5-HT(4) receptors mediate circular muscle relaxation in both human and canine large intestine, but this phenomenon alone can not explain the improvement in colonic motility induced by selective 5-HT(4) receptor agonists in vivo. We set out to characterize 5-HT(4) receptor-mediated effects in longitudinal muscle strips of canine and human large intestine. Electrical field stimulation (EFS) was applied providing submaximal isotonic contractions. L-NOARG (0.1 mM) was continuously present in the organ bath to preclude nitric oxide-induced relaxation to EFS. The selective 5-HT(4) receptor agonist prucalopride (0.3 microM) enhanced EFS-evoked contractions, that were antagonized in both preparations by the selective 5-HT(4) receptor antagonist GR 113808 (0.1 microM). The prucalopride-induced increase was present in canine ascending and descending colon, but absent in rectum. Regional differences in response to prucalopride were not observed in human ascending and sigmoid colon and rectum. Incubation with atropine (1 microM) or tetrodotoxin (0.3 microM) inhibited EFS-induced contractions, which were then unaffected by prucalopride (0.3 microM) in both tissues. In the presence of methysergide (3 microM; both tissues) and granisetron (0.3 microM; only human tissues), 5-HT (0.3 microM) enhanced EFS-induced contractions, an effect that was antagonized by GR 113808 (0.1 microM). In the presence of atropine or tetrodotoxin, EFS-induced contractions were inhibited, leaving 5-HT (0.3 microM) ineffective in both preparations. This study demonstrates for the first time that in human and canine large intestine, 5-HT(4) receptors are located on cholinergic neurones, presumably mediating facilitating release of acetylcholine, resulting in enhanced longitudinal muscle contractility.
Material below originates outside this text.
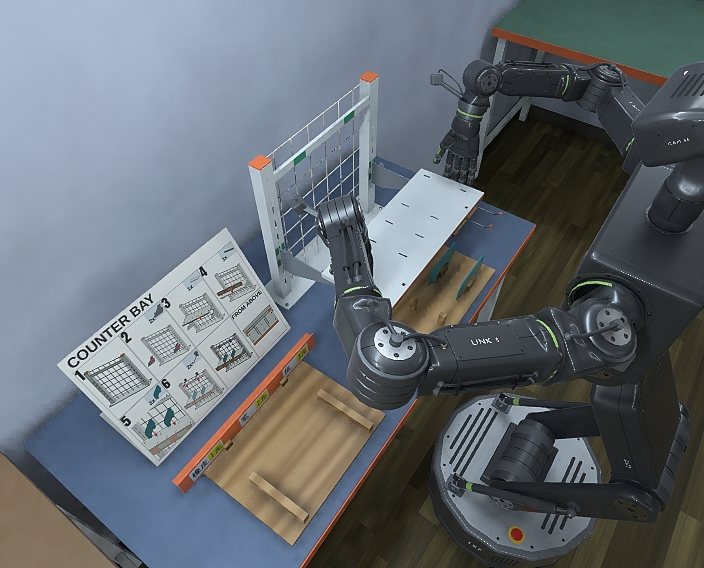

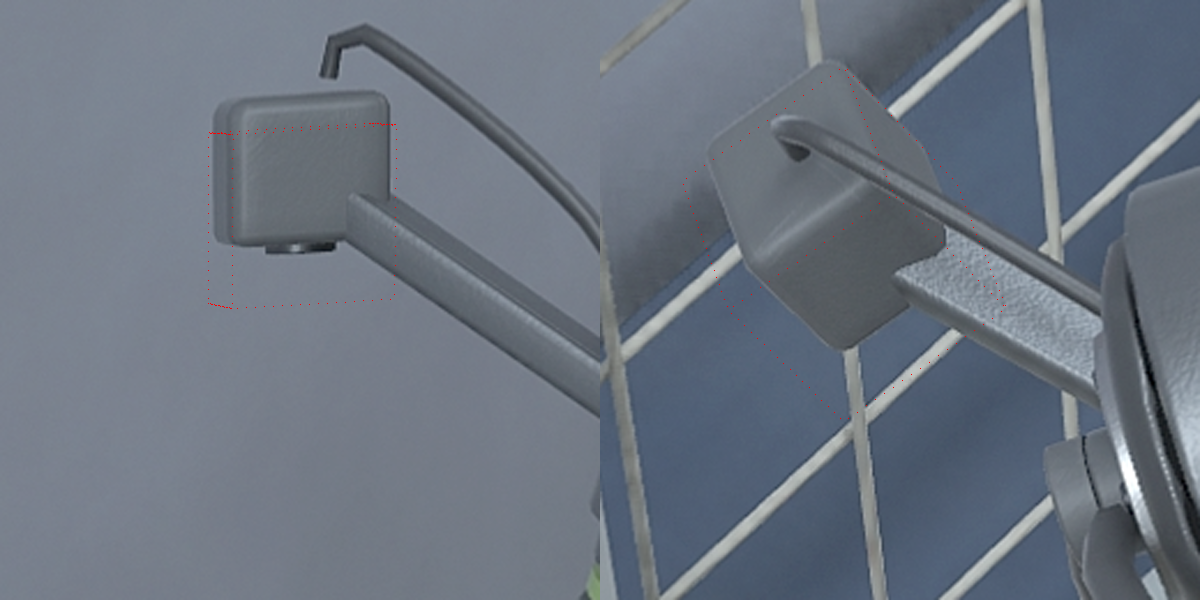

This study and previous circular muscle strip studies suggest that 5-HT(4) receptor agonism facilitates colonic propulsion via a coordinated combination of inhibition of circumferential resistance and enhancement of longitudinal muscle contractility.

摘要

5-羟色胺(5-HT)(4)受体介导人和犬类大肠的环形肌松弛,但仅这一现象无法解释选择性5-HT(4)受体激动剂在体内引起的结肠动力改善。我们着手研究5-HT(4)受体在人和犬类大肠纵行肌条中的介导作用。施加电场刺激(EFS)以产生次最大等张收缩。器官浴中持续存在L-硝基精氨酸(L-NOARG,0.1 mM)以防止一氧化氮诱导的对EFS的松弛作用。选择性5-HT(4)受体激动剂普芦卡必利(0.3 microM)增强了EFS诱发的收缩,在两种制剂中,该作用均被选择性5-HT(4)受体拮抗剂GR 113808(0.1 microM)拮抗。普芦卡必利诱导的增加在犬类升结肠和降结肠中存在,但在直肠中不存在。在人升结肠、乙状结肠和直肠中未观察到对普芦卡必利反应的区域差异。用阿托品(1 microM)或河豚毒素(0.3 microM)孵育可抑制EFS诱导的收缩,然后两种组织中的收缩均不受普芦卡必利(0.3 microM)影响。在存在麦角新碱(3 microM;两种组织)和格拉司琼(0.3 microM;仅人组织)的情况下,5-羟色胺(5-HT,0.3 microM)增强了EFS诱导的收缩,该作用被GR 113808(0.1 microM)拮抗。在存在阿托品或河豚毒素的情况下,EFS诱导的收缩受到抑制,使5-羟色胺(5-HT,0.3 microM)在两种制剂中均无效。本研究首次证明,在人和犬类大肠中,5-HT(4)受体位于胆碱能神经元上,可能介导促进乙酰胆碱释放,从而增强纵行肌收缩力。本研究和先前的环形肌条研究表明,5-HT(4)受体激动作用通过抑制周向阻力和增强纵行肌收缩力的协同组合促进结肠推进。